Everyone says "just buy index funds" but nobody explains which one. The difference between Nifty 50 and Next 50 goes deeper than returns — it changes your risk profile entirely.

A
Aman Khan
24 Jun 2026/8 min read
7.2k views
589
Index Funds

The index fund advice is everywhere now. "Just buy Nifty, set SIP, forget it." Great advice. Incomplete advice. Which Nifty? At what expense ratio? From which AMC? These details determine whether you compound at 12% or 13.5% — and over 20 years, that gap is the difference between ₹82 lakhs and ₹1.1 crore on the same SIP amount.

What these two indices actually are

The NSE maintains two indices that most people conflate. They are meaningfully different.

Nifty 50: The 50 largest companies on NSE by free-float market capitalisation. Reliance, TCS, HDFC Bank, Infosys, ICICI Bank make up roughly 45% of the index. It is India's blue-chip basket — heavily weighted toward large conglomerates and private banks. Stable. Liquid. Boring. Reliable.

Nifty Next 50: Companies ranked 51st to 100th by market cap. Think Adani Ports, Siemens India, Cholamandalam Finance, Pidilite Industries, Zydus Lifesciences. Slightly smaller companies on the cusp of entering the Nifty 50. More sector diversity. Historically higher returns. Meaningfully higher volatility.

Index Composition Comparison
50
Nifty 50 Stocks
50
Next 50 Stocks
45%
Nifty 50 Top-5 Weight
28%
Next 50 Top-5 Weight

10-year performance: the data

Index3Y CAGR5Y CAGR10Y CAGRMax DrawdownStd Dev
Nifty 5014.2%15.8%13.4%-38.5%17.2%
Nifty Next 5016.8%18.2%15.1%-44.3%22.6%
Nifty 50015.1%16.4%13.8%-40.1%18.4%
Nifty Midcap 15021.4%22.7%16.9%-47.2%25.8%

The Next 50 has outperformed the Nifty 50 over every long horizon — but it has also fallen harder in every crash. The 2020 COVID crash took Nifty 50 down 38.5%. Next 50 fell 44.3%. The 2008 crash saw similar divergence. This is not a reason to avoid it. It is a reason to size it correctly.

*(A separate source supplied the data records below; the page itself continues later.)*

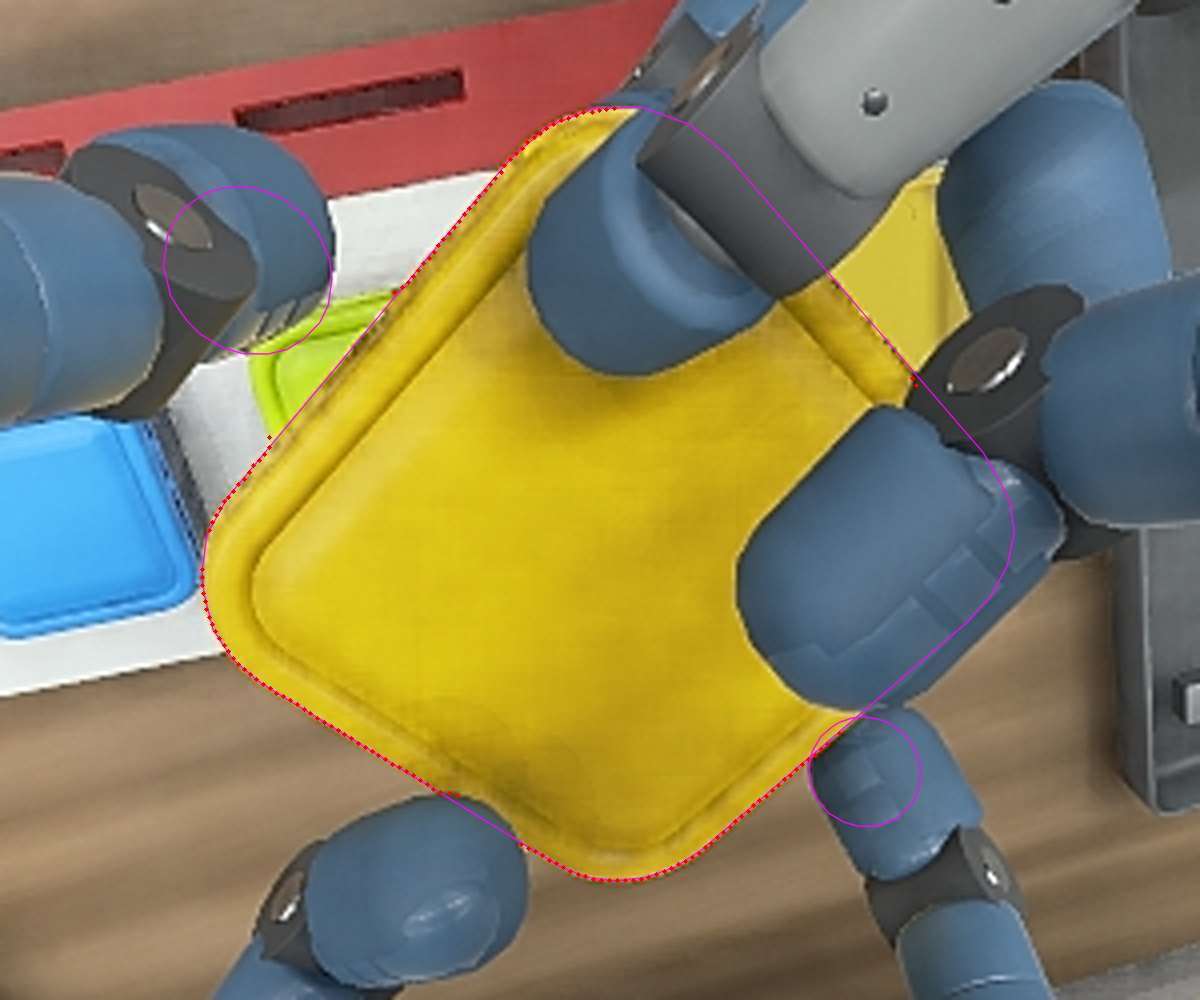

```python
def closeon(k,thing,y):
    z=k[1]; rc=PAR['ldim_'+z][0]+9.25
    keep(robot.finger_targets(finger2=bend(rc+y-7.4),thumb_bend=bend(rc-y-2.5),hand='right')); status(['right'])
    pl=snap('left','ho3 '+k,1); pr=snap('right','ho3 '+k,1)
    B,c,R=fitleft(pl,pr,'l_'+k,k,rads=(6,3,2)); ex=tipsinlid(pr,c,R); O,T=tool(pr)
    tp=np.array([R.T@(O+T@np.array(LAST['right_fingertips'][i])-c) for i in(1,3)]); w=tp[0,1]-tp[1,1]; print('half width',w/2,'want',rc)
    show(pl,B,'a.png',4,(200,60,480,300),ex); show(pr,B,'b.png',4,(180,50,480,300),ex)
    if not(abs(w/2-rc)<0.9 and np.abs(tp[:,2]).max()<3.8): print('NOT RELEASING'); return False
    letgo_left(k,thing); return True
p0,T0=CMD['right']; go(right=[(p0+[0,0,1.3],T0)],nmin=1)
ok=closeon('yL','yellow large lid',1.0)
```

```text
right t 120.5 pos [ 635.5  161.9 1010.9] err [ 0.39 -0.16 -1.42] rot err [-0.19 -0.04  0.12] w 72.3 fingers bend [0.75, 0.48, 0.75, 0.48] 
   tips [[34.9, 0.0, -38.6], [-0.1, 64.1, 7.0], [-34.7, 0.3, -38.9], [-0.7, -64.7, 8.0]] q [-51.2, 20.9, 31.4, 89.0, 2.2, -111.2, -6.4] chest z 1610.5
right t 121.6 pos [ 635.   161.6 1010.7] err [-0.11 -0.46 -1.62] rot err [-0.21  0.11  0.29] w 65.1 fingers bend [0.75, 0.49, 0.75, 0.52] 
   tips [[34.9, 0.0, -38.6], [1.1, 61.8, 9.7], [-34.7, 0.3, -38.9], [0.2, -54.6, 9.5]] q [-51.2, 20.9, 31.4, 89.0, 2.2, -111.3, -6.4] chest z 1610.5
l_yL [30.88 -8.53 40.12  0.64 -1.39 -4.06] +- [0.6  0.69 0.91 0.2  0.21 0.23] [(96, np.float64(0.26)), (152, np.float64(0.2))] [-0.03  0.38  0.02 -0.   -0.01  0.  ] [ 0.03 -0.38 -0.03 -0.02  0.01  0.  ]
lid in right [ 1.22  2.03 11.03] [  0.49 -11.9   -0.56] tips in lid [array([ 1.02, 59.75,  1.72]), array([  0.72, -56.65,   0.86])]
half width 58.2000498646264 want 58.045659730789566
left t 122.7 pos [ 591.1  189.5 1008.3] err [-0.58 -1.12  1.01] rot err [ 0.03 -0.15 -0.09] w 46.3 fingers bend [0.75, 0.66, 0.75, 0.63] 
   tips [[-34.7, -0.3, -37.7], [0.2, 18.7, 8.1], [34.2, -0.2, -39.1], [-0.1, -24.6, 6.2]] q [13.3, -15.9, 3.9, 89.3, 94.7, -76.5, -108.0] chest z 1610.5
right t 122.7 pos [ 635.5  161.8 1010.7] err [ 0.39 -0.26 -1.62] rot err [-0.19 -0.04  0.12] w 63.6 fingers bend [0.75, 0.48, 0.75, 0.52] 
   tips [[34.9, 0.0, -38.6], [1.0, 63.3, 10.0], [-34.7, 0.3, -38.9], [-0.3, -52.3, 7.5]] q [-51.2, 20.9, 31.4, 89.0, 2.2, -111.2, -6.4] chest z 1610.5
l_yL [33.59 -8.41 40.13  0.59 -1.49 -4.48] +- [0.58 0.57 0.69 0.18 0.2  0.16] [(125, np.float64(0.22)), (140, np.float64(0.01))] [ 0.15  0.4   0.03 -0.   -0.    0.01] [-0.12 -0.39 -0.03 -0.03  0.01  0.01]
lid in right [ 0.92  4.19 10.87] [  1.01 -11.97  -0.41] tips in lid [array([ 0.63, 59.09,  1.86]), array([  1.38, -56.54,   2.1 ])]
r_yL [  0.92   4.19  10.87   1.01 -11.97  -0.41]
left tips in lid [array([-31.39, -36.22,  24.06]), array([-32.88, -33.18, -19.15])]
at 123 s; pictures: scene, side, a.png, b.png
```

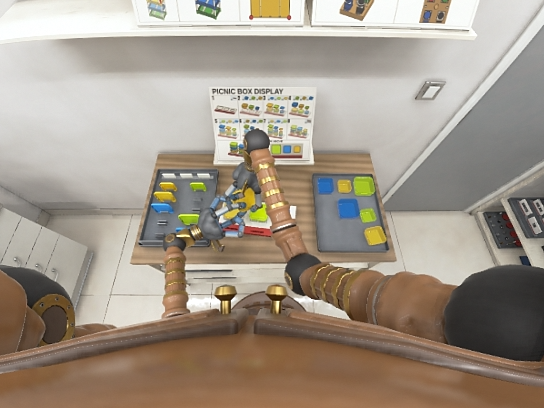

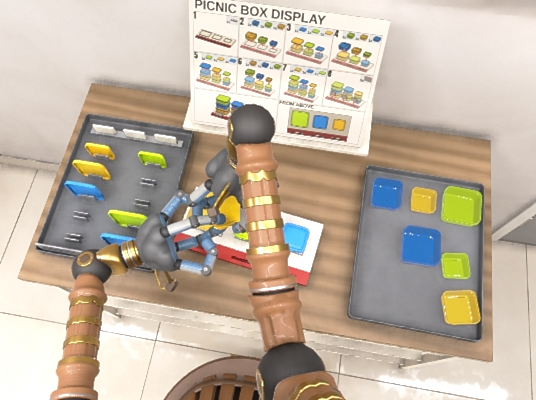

The Next 50 is a bet that India's next generation of blue chips is already hiding in plain sight.

Aman Khan, Aceone

The expense ratio problem nobody talks about

A 0.5% difference in expense ratio compounds into a massive difference over 20 years. On a ₹10,000/month SIP at 12% gross returns, paying 0.1% ER vs 0.8% ER means the difference of roughly ₹14 lakhs at the 20-year mark. That is not rounding error. That is a car.

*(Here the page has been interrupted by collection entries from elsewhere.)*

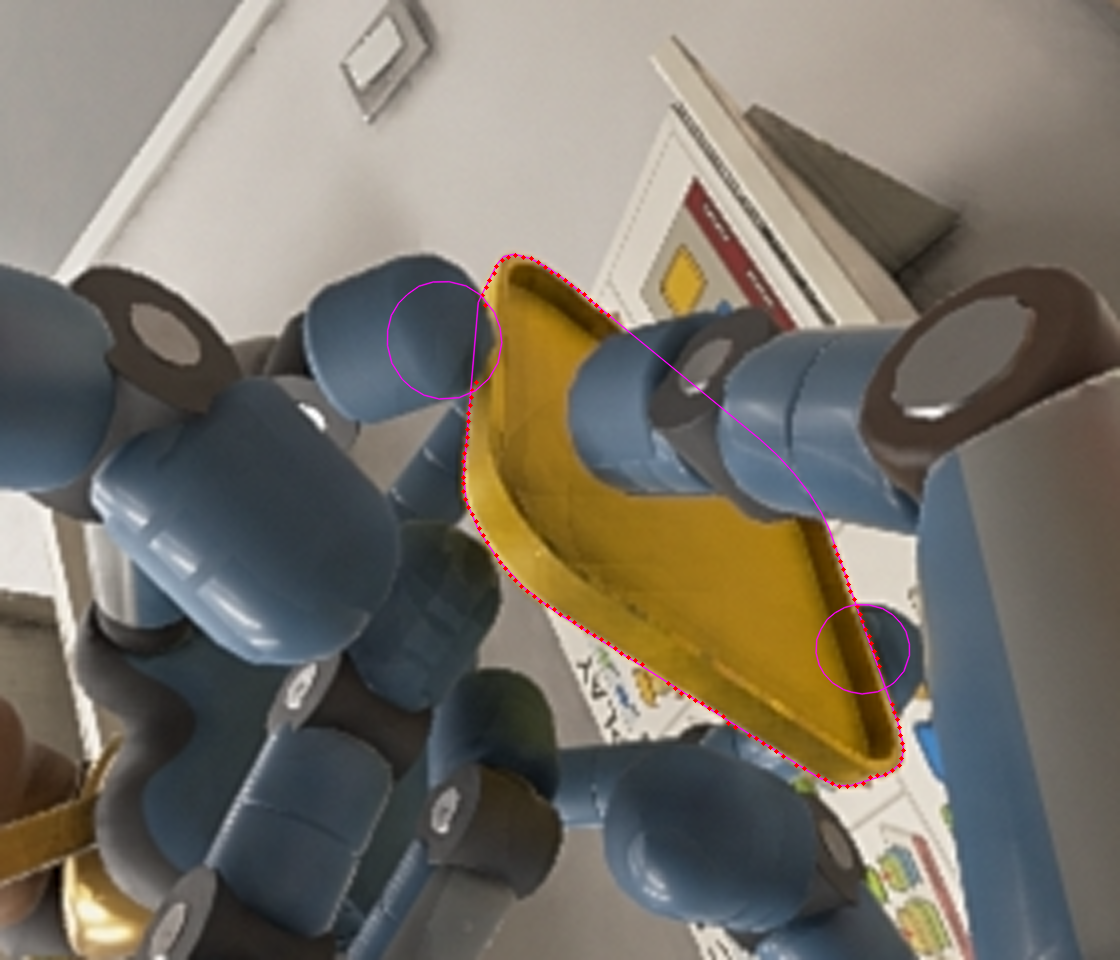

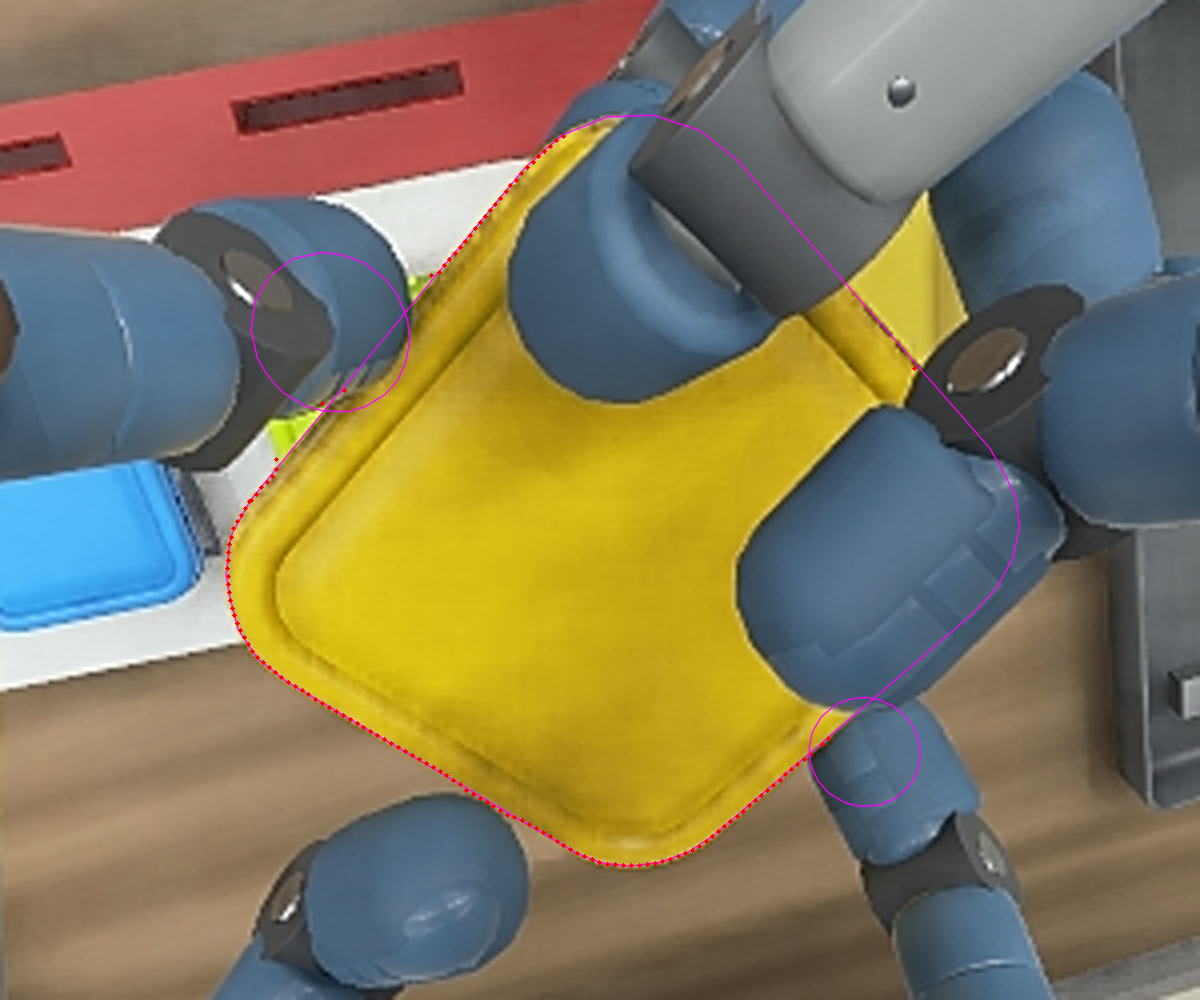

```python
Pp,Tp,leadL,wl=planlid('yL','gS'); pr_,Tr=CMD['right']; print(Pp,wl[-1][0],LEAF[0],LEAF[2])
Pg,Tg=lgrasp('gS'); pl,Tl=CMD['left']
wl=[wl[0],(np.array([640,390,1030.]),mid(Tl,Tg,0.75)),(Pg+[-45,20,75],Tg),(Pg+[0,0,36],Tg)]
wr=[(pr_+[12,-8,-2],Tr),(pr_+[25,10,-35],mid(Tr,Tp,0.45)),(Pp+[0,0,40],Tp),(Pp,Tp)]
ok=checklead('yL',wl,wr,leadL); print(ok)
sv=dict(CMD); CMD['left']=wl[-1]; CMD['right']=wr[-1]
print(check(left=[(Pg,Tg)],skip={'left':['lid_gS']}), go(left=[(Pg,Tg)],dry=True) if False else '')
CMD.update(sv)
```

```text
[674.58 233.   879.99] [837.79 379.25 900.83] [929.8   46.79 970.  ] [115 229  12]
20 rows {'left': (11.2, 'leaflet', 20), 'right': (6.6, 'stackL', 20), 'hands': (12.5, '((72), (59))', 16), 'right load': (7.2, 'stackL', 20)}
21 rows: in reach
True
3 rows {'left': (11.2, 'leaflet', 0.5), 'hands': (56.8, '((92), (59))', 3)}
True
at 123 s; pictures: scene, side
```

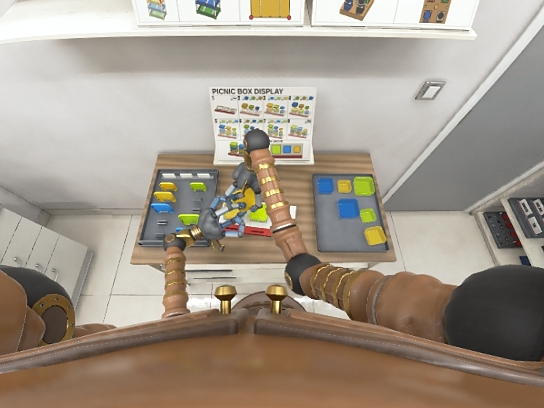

Most people pick funds from their bank app. Banks sell regular plans which charge 0.5–1.0% expense ratios versus 0.10–0.20% on direct plans. The difference goes to the distributor (your bank/broker), not to you. Use Zerodha Coin, Groww Direct, or MF Central for direct plans.

FundTracksER (Direct)AUMWhere to Buy
UTI Nifty 50 Index FundNifty 500.18%₹22,800CrUTI Direct / Zerodha
Nippon India Index FundNifty 500.20%₹8,200CrAny direct platform
UTI Nifty Next 50 IndexNifty Next 500.30%₹4,100CrUTI Direct / Groww
ICICI Pru Nifty 500 IndexNifty 5000.35%₹2,800CrICICIDirect / Zerodha

My actual recommendation

  1. Just starting, under 30: 100% Nifty 50 index fund, direct plan, lowest ER you can find. Build the habit. Simplicity wins early.
  2. Intermediate investor, 10+ year horizon: 70% Nifty 50 + 30% Next 50. You capture some of the extra return without doubling your volatility.
  3. Experienced investor, high risk tolerance: 50% Nifty 50 + 30% Next 50 + 20% Midcap 150 index. This is the portfolio that has historically delivered 15–16% CAGR — but be prepared for 45%+ drawdowns.
  4. Retiree or near-retirement: Nifty 50 only, with a debt allocation to match your needs. Volatility reduction matters more than return maximisation at this stage.
The One-Minute Version

If you just want to start today without reading 800 more words: open MF Central, search "UTI Nifty 50 Index Fund Direct Growth", set up a ₹5,000 monthly SIP, and automate it. You can complicate it later. Starting beats optimising.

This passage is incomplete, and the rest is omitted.